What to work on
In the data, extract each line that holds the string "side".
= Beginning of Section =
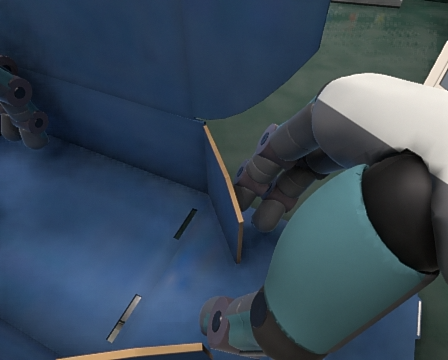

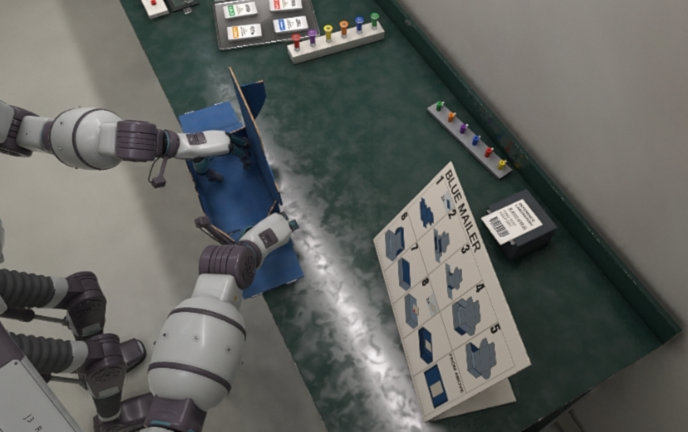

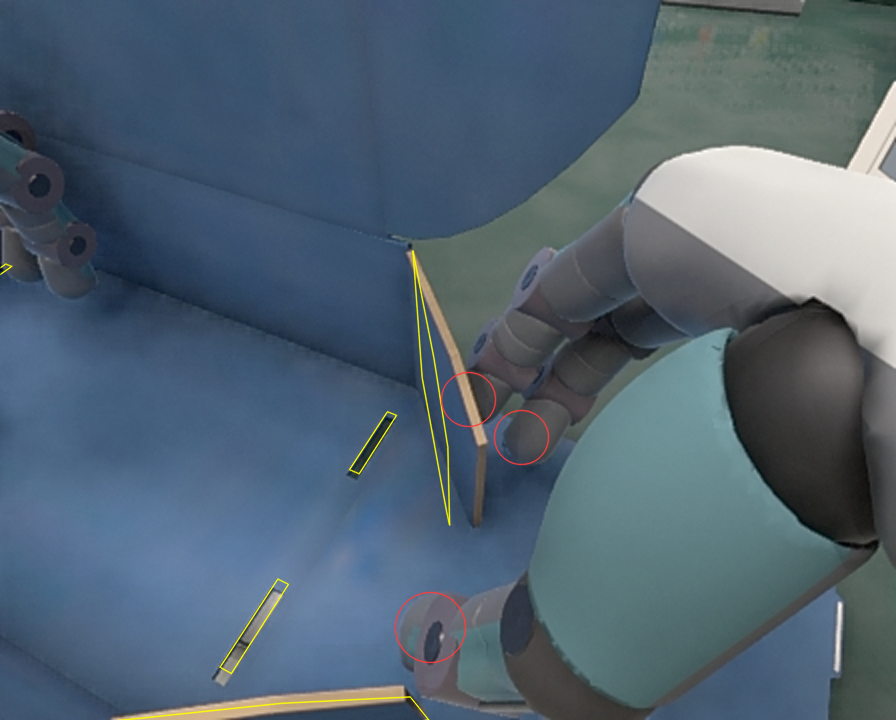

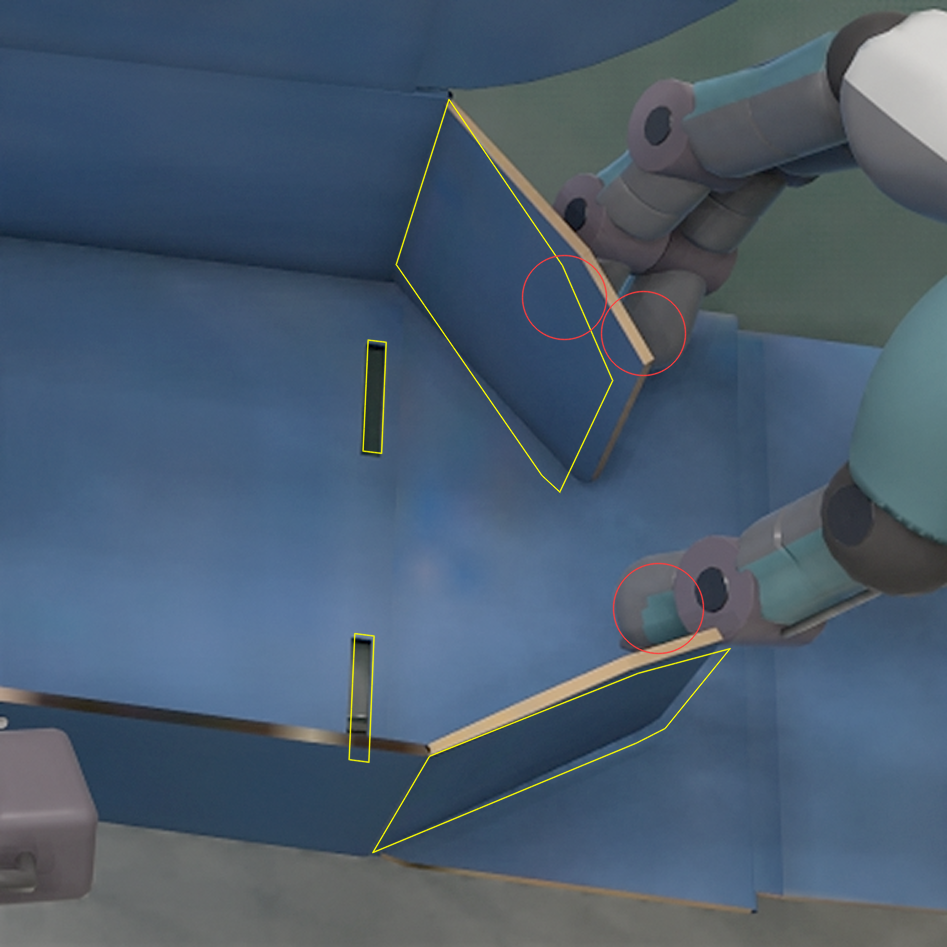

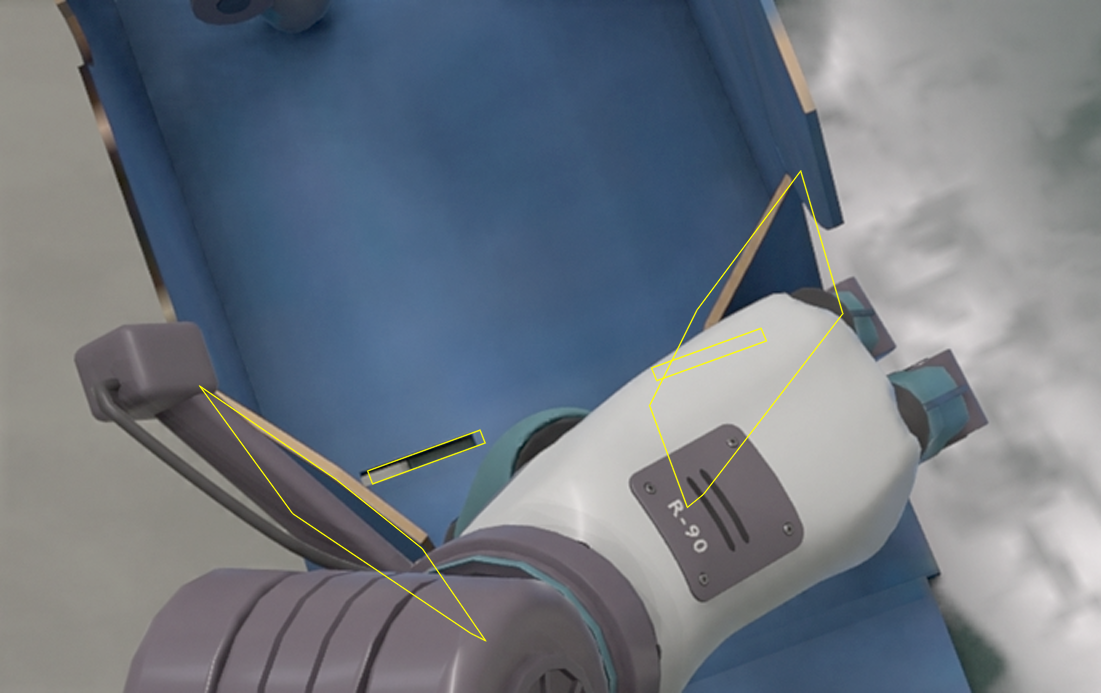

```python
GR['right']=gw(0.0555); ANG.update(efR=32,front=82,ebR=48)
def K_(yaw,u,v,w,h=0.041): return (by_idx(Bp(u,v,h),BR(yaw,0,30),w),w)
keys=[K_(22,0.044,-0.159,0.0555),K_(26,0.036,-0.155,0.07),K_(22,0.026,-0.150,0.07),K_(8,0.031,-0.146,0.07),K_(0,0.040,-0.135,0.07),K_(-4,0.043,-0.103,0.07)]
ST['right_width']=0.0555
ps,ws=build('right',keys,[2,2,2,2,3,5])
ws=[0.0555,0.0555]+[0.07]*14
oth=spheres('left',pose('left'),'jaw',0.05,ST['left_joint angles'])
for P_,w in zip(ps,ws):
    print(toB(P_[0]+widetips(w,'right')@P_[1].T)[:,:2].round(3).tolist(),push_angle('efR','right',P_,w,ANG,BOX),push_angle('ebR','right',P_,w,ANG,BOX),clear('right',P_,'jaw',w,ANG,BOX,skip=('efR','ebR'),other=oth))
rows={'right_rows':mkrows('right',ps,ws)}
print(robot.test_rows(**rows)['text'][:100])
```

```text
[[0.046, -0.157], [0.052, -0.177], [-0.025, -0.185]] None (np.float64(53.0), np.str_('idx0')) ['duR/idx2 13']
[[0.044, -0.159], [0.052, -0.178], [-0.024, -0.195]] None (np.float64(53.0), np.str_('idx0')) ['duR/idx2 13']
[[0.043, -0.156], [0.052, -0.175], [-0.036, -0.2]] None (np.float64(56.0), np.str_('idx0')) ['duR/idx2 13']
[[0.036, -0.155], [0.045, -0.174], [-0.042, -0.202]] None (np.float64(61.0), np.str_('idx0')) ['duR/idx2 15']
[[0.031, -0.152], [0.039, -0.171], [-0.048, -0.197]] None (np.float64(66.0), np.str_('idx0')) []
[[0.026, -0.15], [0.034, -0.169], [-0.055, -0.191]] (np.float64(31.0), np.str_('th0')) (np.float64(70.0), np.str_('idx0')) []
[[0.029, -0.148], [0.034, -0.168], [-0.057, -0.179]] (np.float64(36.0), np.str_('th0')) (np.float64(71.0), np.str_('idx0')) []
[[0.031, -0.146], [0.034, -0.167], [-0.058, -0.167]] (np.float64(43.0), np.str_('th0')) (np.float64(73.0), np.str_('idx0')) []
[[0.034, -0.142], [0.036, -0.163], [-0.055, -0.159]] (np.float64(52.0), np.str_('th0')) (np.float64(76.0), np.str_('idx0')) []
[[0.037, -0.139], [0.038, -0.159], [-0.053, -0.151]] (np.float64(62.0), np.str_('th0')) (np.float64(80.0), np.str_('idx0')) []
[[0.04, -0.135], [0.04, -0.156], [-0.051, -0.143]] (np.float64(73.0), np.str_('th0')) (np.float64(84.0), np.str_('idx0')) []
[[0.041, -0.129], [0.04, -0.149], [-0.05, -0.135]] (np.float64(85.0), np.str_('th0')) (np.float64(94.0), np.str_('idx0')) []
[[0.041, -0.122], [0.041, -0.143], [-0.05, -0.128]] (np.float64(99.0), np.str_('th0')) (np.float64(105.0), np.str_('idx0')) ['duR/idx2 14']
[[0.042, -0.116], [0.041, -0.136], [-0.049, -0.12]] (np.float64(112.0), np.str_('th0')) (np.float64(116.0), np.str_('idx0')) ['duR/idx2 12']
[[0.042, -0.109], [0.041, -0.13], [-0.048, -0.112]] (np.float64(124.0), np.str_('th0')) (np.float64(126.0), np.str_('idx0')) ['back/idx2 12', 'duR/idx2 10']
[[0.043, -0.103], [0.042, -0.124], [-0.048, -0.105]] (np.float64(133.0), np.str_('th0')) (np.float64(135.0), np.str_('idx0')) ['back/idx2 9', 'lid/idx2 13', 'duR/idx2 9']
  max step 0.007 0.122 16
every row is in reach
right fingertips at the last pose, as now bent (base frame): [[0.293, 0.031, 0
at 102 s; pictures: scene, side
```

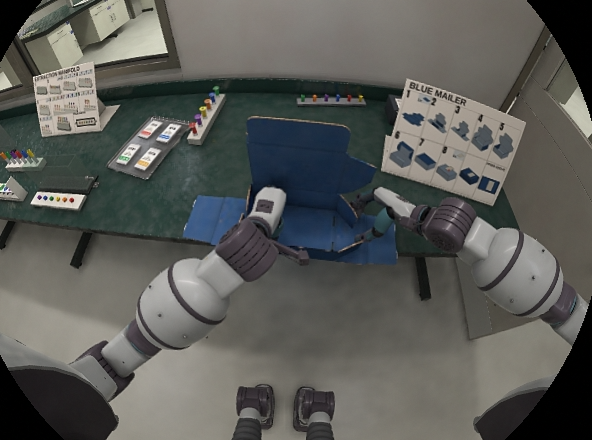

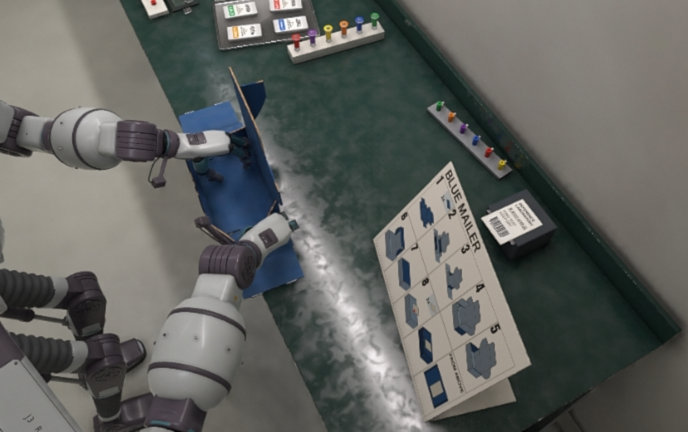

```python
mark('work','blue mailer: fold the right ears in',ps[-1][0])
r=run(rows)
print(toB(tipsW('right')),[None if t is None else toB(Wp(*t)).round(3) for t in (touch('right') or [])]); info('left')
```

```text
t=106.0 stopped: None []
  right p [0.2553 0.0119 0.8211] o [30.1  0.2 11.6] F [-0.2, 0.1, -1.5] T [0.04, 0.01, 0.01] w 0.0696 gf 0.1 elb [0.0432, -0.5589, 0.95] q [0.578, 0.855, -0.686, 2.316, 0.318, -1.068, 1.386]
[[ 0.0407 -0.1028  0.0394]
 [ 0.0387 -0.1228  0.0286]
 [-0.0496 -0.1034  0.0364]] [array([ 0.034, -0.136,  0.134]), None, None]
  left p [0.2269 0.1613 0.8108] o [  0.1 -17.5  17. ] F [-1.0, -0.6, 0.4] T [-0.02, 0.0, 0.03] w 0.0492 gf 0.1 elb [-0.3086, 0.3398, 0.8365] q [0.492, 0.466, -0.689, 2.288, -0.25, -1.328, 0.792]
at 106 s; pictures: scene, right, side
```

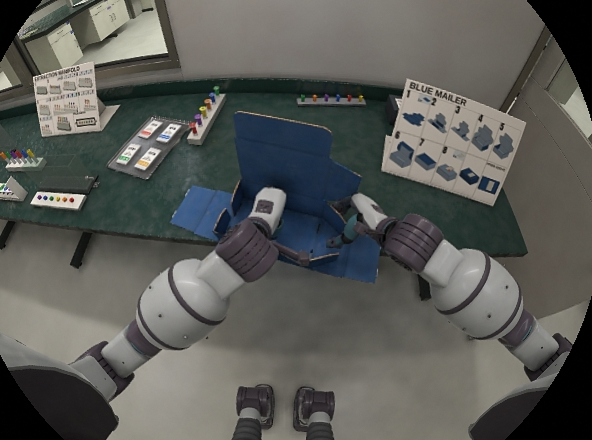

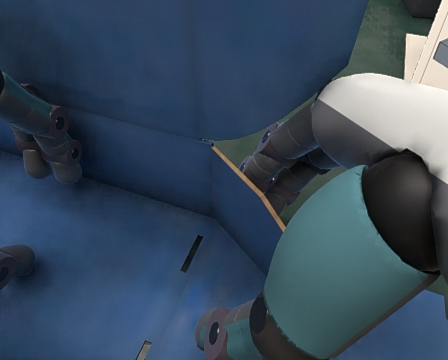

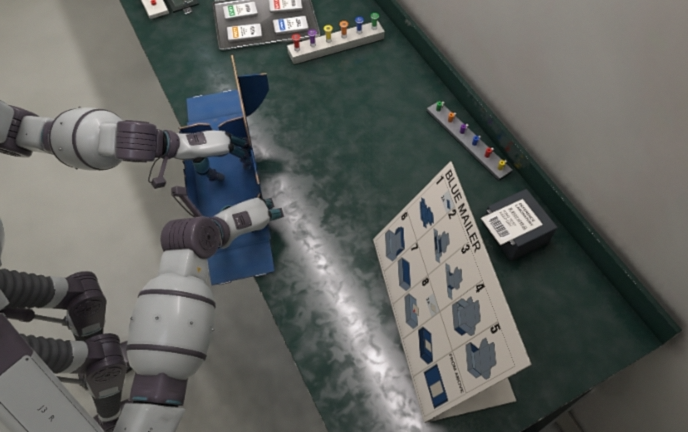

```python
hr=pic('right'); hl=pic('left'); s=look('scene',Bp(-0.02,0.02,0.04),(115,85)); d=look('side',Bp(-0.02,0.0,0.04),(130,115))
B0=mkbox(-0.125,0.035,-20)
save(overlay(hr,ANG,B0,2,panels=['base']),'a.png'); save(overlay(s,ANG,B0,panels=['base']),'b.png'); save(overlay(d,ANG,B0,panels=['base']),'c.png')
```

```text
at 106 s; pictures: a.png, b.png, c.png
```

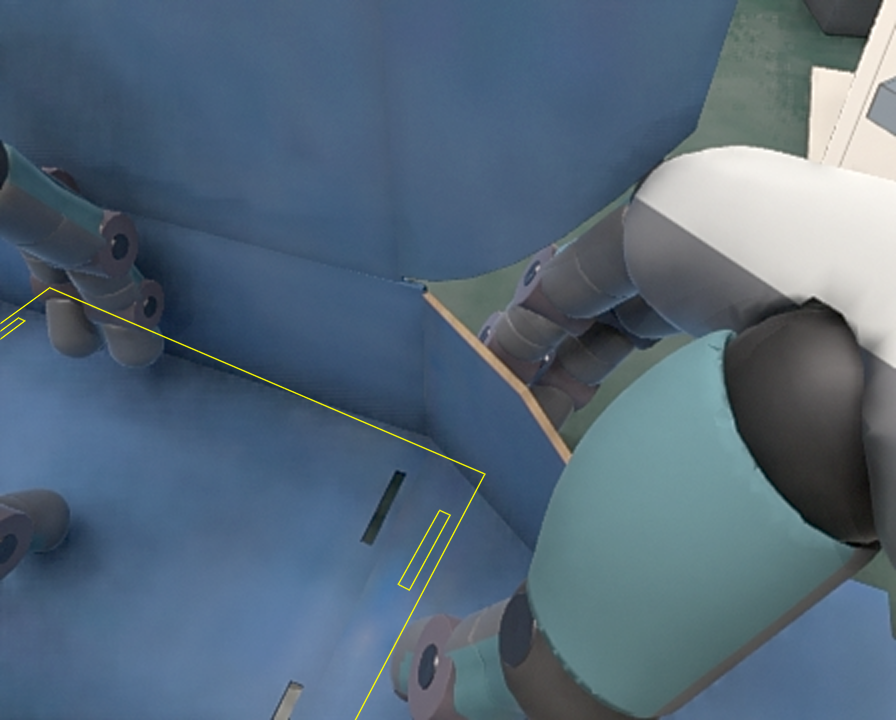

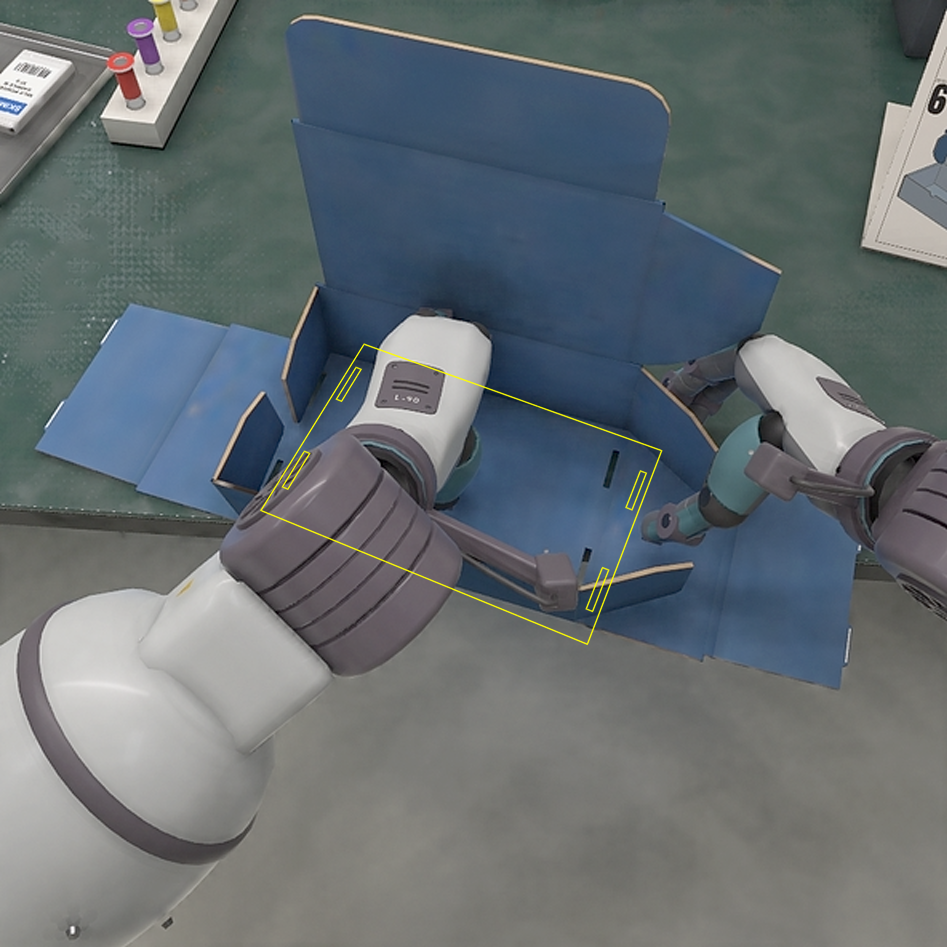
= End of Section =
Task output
at 102 s; pictures: scene, side
at 106 s; pictures: scene, right, side
hr=pic('right'); hl=pic('left'); s=look('scene',Bp(-0.02,0.02,0.04),(115,85)); d=look('side',Bp(-0.02,0.0,0.04),(130,115))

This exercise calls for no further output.